Rachel stood near the quilt rack shelving buttons on a side stand. When she saw Daisy, she said, “Wilcom! Wie discht du heit?”
Rachel sometimes used Pennsylvania Dutch with Daisy because she knew Daisy understood a bit of it, especially when it translated to “How are you today?”
“I’m fine,” Daisy responded.
“Did you come to visit or do you need something?”
Daisy stood close to Rachel and lowered her voice. “Jazzi was with a boy at the carnival.”

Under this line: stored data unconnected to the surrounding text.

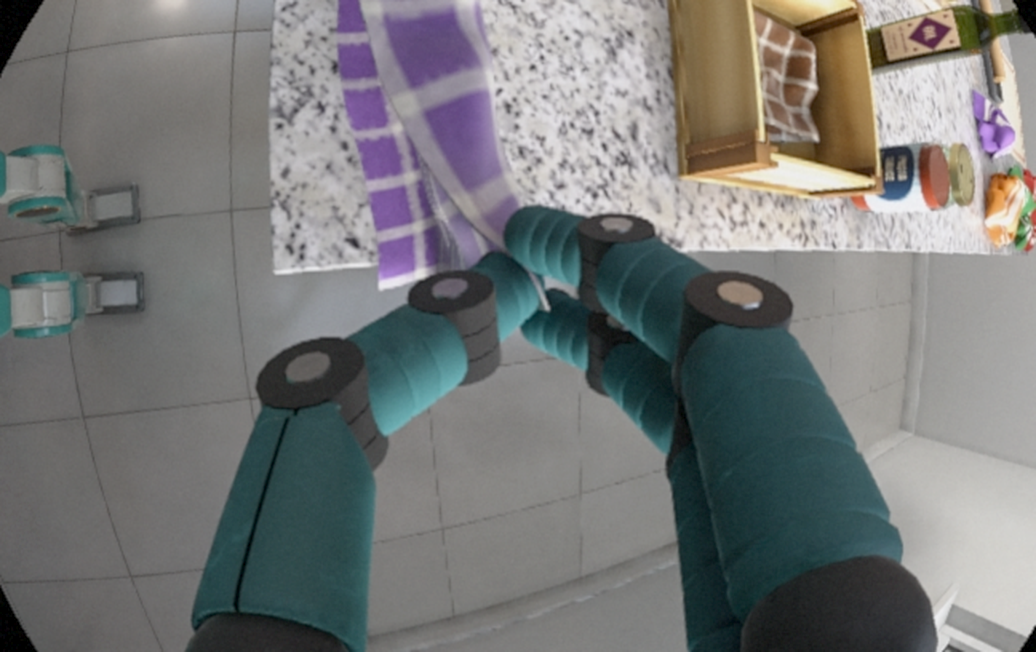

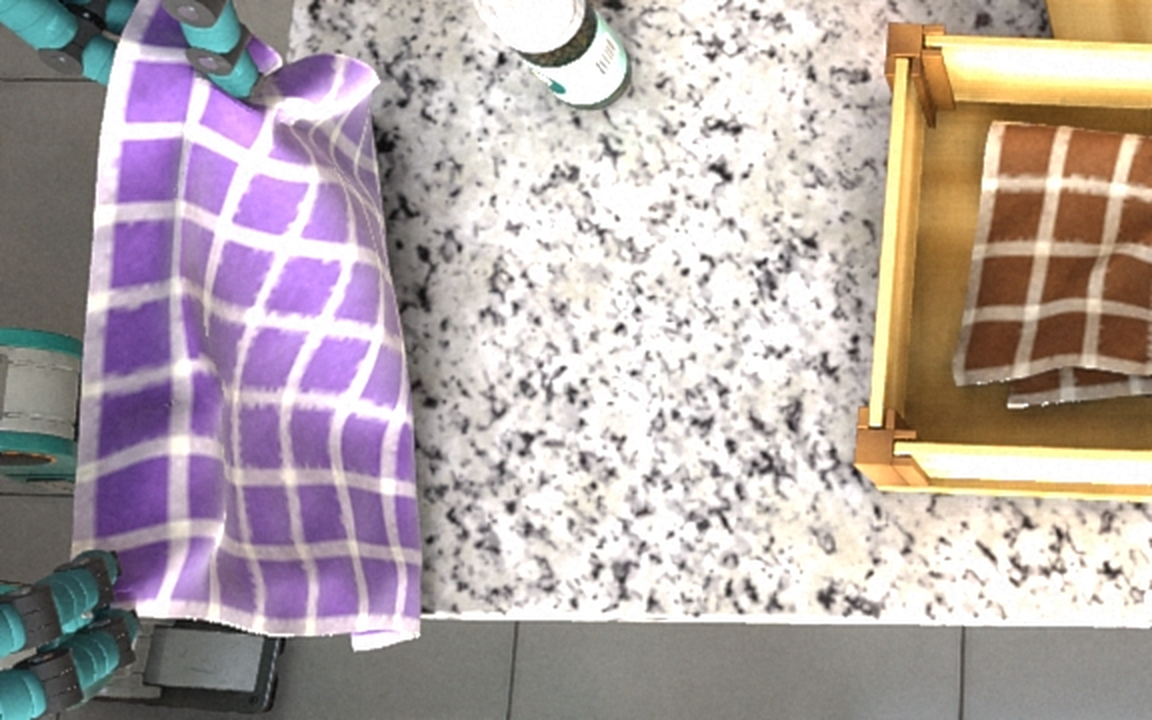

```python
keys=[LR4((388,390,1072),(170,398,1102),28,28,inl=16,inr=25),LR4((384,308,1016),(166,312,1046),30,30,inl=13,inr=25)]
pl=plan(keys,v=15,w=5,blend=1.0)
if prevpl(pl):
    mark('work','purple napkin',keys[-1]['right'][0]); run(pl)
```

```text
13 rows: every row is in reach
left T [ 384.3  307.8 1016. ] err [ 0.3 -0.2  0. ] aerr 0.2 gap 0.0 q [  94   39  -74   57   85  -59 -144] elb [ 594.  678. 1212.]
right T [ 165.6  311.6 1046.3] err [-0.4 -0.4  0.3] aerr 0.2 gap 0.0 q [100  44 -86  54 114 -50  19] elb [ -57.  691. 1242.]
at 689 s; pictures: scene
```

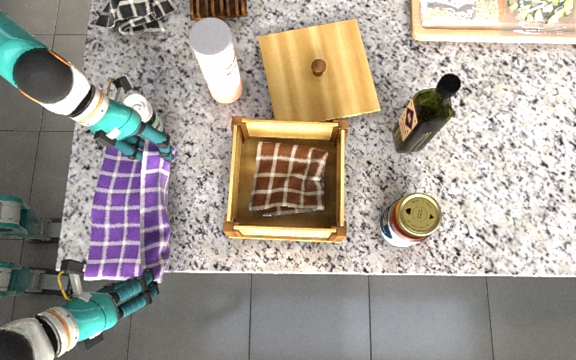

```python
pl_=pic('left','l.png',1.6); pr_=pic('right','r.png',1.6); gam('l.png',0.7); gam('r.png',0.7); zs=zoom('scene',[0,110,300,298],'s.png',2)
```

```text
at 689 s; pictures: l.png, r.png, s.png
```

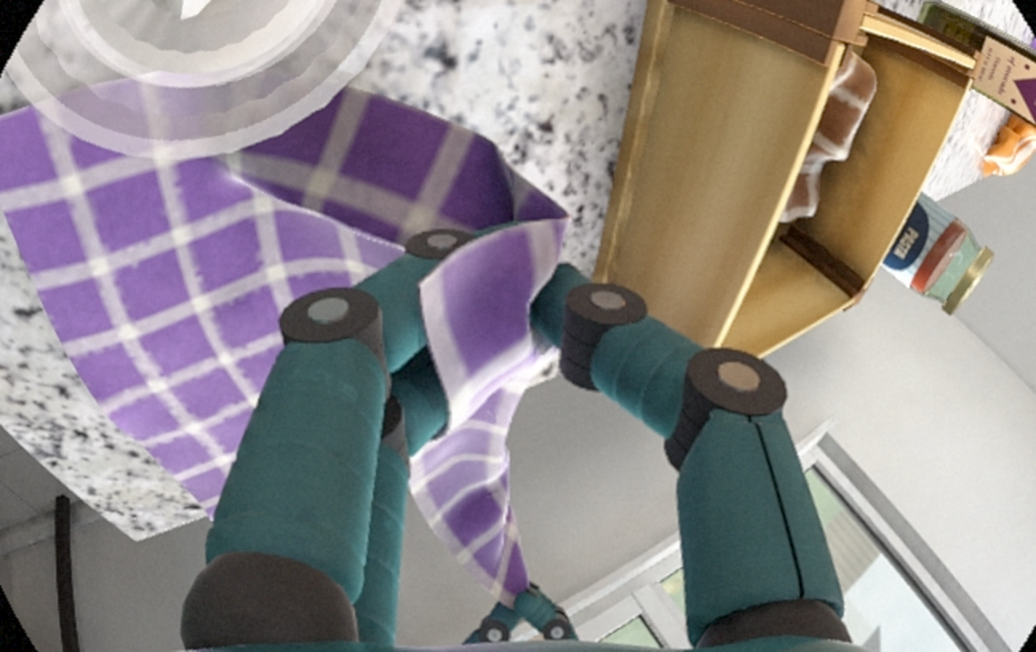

“I see,” Rachel said, obviously trying to hide a smile. She set the bin of buttons she was carrying onto the floor. “That shook you up a bit, ain’t so?”
“Yes, it s
hook me up. I’m trying to get used to the idea that Jazzi’s going away to college next year. I really don’t want to add her dating this year into that mix.”
“She has to date to find her lieb, ya?”
“She’s too young to find her love.” As soon as Daisy said it, she knew what Rachel was thinking. “I know your daughter isn’t much older and she’s getting married. I watched Vi get married young. That wasn’t what I expected for her. I want to see Jazzi capture her dreams.”
“What if her dream is having a home and family like her sister . . . like you?”
Daisy sighed and leaned against the shelves. “I know I have to let her make her own decisions.”
“Ya,” Rachel said, sort of as a prompt.
“She knows I’ll support whatever she decides to do.”
Rachel nodded. “She does.”
“So why do I feel as if I’m not giving her enough guidance? Why do I feel that her growing up and moving on is a sad thing not a happy thing?” Her voice became thick as she asked the question.
“Because you’re her mudder and you’re going to miss her. You can’t put your feelings on hold and pretend. It’s just like when Jeremiah was courting our Esther. I didn’t think he was right for her. In fact, I was sure of it. But she had to figure that out for herself and she did. And now she’s going to be happy with Daniel. She figured it out and your Jazzi will too.”
Daisy’s shoulders relaxed and her chest tightness loosened. “You always make me feel better.”
“That’s what friends are for. You help me too.”
Another reason why Daisy had visited Rachel lay heavily on her mind. “Maybe you can help me in another way. Jonas won’t really tell me if he agrees with what I want to do.”
Rachel cocked her head, the narrow ribbon of her kapp flurrying in front of her. “Does this have something to do with Hiram?”
“You’re too perceptive.”
“I’ve been your friend since we were kinner.”
The fact that they’d shared thoughts and feelings since they were children mattered. “Aunt Iris gave me the number for the security guard’s wife.”